Ну, пусть себе идёт, думаем.

На пятый день говорит: «Пришло судно, недалеко, вот только что его не видать, что-то такое мешает». Пошли опять на мысок, даже старик и тот поплёлся. Ничего с мыска не видно, ни одного паруска нигде на горизонте, но зато плавучие льды подошли ближе, и мы увидали несколько лёжек моржей. Страсть заговорила, мы бросились домой, наскоро снарядились в путь, отвалили, поставили паруса и побежали за пролив к дальнему мысу.

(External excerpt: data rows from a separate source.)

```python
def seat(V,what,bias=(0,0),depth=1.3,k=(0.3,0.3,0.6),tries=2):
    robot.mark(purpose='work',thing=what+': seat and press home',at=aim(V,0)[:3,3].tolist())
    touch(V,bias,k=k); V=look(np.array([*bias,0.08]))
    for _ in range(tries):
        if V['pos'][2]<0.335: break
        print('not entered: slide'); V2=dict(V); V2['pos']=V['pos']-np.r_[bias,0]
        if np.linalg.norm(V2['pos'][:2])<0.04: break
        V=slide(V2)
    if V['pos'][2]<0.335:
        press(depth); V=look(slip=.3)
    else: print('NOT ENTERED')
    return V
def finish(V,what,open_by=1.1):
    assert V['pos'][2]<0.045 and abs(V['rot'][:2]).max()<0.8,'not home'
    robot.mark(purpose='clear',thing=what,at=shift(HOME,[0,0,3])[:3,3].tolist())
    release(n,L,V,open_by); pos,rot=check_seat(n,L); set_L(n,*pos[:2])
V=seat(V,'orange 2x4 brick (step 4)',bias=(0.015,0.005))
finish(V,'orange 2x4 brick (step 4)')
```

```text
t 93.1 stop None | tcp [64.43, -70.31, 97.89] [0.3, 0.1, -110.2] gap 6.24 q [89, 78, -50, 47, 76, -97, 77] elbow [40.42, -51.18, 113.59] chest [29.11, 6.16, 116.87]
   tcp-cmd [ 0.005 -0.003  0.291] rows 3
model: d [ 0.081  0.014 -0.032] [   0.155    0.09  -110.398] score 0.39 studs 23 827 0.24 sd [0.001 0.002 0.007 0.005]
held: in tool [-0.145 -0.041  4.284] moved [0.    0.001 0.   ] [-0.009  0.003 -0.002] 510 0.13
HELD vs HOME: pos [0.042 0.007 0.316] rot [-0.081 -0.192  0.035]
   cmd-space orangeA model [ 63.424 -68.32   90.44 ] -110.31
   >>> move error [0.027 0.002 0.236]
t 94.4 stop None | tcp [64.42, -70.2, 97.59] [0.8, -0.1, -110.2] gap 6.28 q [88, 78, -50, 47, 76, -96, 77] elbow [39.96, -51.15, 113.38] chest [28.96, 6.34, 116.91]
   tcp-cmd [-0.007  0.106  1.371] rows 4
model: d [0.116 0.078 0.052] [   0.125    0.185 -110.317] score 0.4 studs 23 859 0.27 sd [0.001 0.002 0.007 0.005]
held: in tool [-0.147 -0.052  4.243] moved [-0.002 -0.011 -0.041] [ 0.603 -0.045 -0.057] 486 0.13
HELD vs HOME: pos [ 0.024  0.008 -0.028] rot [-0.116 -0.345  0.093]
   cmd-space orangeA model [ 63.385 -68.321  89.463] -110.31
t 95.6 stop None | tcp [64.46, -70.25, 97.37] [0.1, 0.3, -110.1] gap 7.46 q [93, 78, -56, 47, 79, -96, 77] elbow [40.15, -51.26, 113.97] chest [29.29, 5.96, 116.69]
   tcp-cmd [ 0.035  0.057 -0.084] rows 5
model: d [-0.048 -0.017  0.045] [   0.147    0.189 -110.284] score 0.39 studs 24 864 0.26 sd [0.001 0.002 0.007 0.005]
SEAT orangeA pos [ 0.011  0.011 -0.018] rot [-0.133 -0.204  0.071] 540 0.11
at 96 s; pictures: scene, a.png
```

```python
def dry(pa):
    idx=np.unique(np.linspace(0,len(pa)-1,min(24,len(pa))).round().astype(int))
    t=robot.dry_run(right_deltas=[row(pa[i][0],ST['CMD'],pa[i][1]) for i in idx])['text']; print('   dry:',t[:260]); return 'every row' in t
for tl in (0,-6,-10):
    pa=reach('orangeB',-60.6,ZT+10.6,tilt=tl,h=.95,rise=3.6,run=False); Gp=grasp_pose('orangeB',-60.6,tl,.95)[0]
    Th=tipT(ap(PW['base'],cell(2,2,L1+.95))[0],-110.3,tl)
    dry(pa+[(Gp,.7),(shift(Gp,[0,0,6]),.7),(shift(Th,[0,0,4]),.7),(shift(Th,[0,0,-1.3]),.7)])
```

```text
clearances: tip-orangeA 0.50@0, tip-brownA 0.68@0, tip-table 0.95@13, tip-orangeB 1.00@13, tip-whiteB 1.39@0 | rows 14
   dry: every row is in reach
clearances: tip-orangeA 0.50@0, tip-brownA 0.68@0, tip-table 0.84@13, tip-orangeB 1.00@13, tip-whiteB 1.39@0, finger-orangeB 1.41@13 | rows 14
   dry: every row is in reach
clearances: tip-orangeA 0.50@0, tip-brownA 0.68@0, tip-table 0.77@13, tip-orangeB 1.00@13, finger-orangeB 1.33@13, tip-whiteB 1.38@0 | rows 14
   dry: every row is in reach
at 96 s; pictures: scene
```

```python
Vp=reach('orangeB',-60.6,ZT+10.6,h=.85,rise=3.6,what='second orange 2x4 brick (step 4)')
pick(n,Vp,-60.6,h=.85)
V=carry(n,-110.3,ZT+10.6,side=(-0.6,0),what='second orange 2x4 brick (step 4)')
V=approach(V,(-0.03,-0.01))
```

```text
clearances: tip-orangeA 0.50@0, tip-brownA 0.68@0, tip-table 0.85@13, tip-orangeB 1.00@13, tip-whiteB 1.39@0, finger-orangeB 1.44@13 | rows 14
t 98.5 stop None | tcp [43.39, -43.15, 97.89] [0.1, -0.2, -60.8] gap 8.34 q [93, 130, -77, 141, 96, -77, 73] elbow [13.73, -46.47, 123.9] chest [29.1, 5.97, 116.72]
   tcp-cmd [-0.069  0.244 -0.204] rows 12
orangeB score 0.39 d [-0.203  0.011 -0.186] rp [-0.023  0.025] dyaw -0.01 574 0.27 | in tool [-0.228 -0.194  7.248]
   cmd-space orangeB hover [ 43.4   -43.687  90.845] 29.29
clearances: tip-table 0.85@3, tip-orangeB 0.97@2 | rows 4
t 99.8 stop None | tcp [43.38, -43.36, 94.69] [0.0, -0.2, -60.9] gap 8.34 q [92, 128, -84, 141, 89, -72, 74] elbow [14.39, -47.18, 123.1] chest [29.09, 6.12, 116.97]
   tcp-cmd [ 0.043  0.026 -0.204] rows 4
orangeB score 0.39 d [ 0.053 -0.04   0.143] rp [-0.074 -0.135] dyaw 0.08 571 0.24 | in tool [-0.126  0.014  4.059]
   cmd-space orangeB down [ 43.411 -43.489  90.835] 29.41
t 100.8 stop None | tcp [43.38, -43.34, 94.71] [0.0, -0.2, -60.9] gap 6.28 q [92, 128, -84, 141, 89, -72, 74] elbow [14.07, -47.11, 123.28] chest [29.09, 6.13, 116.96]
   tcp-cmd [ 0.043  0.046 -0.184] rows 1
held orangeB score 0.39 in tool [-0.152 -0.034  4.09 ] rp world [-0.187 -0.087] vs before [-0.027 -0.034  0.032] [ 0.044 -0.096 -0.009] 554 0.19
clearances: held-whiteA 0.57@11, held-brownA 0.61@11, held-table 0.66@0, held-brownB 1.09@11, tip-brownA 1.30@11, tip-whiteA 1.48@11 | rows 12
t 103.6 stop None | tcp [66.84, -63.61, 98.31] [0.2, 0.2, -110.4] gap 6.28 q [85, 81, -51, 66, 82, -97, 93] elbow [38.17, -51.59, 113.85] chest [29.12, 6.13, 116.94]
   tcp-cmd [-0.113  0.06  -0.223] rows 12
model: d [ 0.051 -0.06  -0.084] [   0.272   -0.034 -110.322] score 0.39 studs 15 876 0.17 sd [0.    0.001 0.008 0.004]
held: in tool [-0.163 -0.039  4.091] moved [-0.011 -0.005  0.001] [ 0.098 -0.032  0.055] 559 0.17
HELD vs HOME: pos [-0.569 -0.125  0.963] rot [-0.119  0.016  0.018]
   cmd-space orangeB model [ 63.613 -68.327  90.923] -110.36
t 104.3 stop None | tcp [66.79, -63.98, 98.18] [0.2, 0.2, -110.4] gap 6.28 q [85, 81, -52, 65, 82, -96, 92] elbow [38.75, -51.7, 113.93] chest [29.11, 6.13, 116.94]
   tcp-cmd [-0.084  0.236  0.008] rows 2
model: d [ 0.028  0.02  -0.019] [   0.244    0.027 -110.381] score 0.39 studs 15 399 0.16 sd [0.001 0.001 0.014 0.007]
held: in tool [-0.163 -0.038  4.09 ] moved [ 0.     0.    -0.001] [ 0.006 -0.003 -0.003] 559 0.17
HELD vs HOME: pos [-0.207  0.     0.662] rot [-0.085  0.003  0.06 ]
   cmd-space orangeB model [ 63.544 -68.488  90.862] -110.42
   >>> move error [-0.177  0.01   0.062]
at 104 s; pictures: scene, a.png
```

Обогнули Митюшев мыс, зашли в Серебряную, видим – точно, моржи – и направились в их сторону на льды. Только что начали огибать последний островок, видим – из-за него мачта показалась, смотрим, немного погодя и судно показалось, норвежское, паруса зарифлены, недалеко лодочка в стороне плывёт... Глазам не верим... Никогда не запомнят самоеды, чтобы в такую пору норвежцы приходили к берегам Новой Земли. Едем к судну, нас заметили, на судне засуетились, высыпали на палубу, подъезжаем, причаливаем, нам подают трап. Зашли на палубу, поздоровались и спрашиваем: откуда это они взялись так рано?

«Из Тромсе», – говорят. Самоеды стали спрашивать про войну; они очень боятся такого случая, думая, что они останутся на этом острове без провизии и, главное, без пороха и свинца. Норвежцы, подделываясь под русский язык, им говорят:

«Война нет, русский царь большой, англичанка маленькой... какой война...». Приглашают в каюту, угощают нас кофе, ромом, показывают ружья; я добираюсь, к удивлению кормщика, до его корабельного дневника, где он записывает ход судна и барометр, начинаю записывать последние числа и становлюсь в тупик. Старуха права. Шесть дней ровно тому назад судно в первый раз подошло к берегу Новой Земли под 75 градусов широты, затем всё время потихоньку шло, лавируя в нашу сторону, и вчера вечером зашло за этот островок, встретило моржей на льдах и стало на якорь, убрав паруса, чтобы отохотиться.

Вот почему мы его и не видали сегодня, когда старуха сказала, что оно недалеко, вот-вот только что не видно.

Мы возвратились в чум. Вечером чум был навеселе, распивали две бутылки крепкого отвратительного рома, который достался в подарок от норвежцев; старуха, обнявшись со стариком, напевала какую-то грустную песню и целовала его, не забывая и свой портрет за подушкой, и только её черный лукавый глаз, встречаясь со мной, как словно говорил, что она больше меня видит в огне, чем я во всех своих книгах... К книгам моим «весёлая бабушка» имела какой-то суеверный страх, особенно к одной толстой. Когда я, бывало, вечером достаю её из чемодана и подсаживаюсь с ней к огню (это была Библия, из которой я часто рассказывал самоедам), то бабушка просто не сводила с неё глаз. Однажды даже она меня спросила: «Кто это мог написать такую книгу, что всё в ней есть?» Я ей ответил, что её написали такие люди, которым тоже было кое-что открыто из чудес природы. Она проникнулась к ней таким чувством, что стала ею ещё больше интересоваться, и слушала мои рассказы, как никто другой... Мы очень были дружны со старухой, но всё-таки она мне так и не рассказала всего, что я хотел. Мне казалось, что она многое и не могла передать, хотя я знал, что она была не особенно довольна, когда я брался за дневник и записывал, по временам посматривая на неё, то, что она говорила.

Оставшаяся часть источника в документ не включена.